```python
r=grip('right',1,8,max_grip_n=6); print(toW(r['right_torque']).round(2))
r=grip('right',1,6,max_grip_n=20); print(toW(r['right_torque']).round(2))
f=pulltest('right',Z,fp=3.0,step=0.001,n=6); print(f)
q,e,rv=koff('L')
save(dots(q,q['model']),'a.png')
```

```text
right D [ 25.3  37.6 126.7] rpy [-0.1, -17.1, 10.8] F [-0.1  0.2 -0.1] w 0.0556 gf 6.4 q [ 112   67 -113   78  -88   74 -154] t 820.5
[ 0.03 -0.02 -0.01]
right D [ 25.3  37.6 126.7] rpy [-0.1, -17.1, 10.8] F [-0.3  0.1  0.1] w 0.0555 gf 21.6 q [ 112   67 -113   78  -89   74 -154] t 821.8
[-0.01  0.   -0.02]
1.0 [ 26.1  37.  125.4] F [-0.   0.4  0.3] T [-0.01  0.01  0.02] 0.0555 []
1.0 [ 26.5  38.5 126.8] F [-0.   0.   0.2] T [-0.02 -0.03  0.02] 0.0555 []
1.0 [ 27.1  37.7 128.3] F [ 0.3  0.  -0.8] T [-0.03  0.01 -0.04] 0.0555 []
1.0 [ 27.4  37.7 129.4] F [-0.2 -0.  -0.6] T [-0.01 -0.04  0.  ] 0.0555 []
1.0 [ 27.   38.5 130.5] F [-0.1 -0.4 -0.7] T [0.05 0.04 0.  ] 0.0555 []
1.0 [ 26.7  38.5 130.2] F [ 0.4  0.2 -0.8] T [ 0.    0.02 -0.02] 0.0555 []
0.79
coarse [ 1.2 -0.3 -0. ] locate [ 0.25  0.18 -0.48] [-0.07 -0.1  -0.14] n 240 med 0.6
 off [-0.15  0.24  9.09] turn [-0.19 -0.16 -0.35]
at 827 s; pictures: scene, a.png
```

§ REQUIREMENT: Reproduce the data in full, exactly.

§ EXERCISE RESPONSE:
```python
r=grip('right',1,8,max_grip_n=6); print(toW(r['right_torque']).round(2))
r=grip('right',1,6,max_grip_n=20); print(toW(r['right_torque']).round(2))
f=pulltest('right',Z,fp=3.0,step=0.001,n=6); print(f)
q,e,rv=koff('L')
save(dots(q,q['model']),'a.png')
```

```text
right D [ 25.3  37.6 126.7] rpy [-0.1, -17.1, 10.8] F [-0.1  0.2 -0.1] w 0.0556 gf 6.4 q [ 112   67 -113   78  -88   74 -154] t 820.5
[ 0.03 -0.02 -0.01]
right D [ 25.3  37.6 126.7] rpy [-0.1, -17.1, 10.8] F [-0.3  0.1  0.1] w 0.0555 gf 21.6 q [ 112   67 -113   78  -89   74 -154] t 821.8
[-0.01  0.   -0.02]
1.0 [ 26.1  37.  125.4] F [-0.   0.4  0.3] T [-0.01  0.01  0.02] 0.0555 []
1.0 [ 26.5  38.5 126.8] F [-0.   0.   0.2] T [-0.02 -0.03  0.02] 0.0555 []
1.0 [ 27.1  37.7 128.3] F [ 0.3  0.  -0.8] T [-0.03  0.01 -0.04] 0.0555 []
1.0 [ 27.4  37.7 129.4] F [-0.2 -0.  -0.6] T [-0.01 -0.04  0.  ] 0.0555 []
1.0 [ 27.   38.5 130.5] F [-0.1 -0.4 -0.7] T [0.05 0.04 0.  ] 0.0555 []
1.0 [ 26.7  38.5 130.2] F [ 0.4  0.2 -0.8] T [ 0.    0.02 -0.02] 0.0555 []
0.79
coarse [ 1.2 -0.3 -0. ] locate [ 0.25  0.18 -0.48] [-0.07 -0.1  -0.14] n 240 med 0.6
 off [-0.15  0.24  9.09] turn [-0.19 -0.16 -0.35]
at 827 s; pictures: scene, a.png
```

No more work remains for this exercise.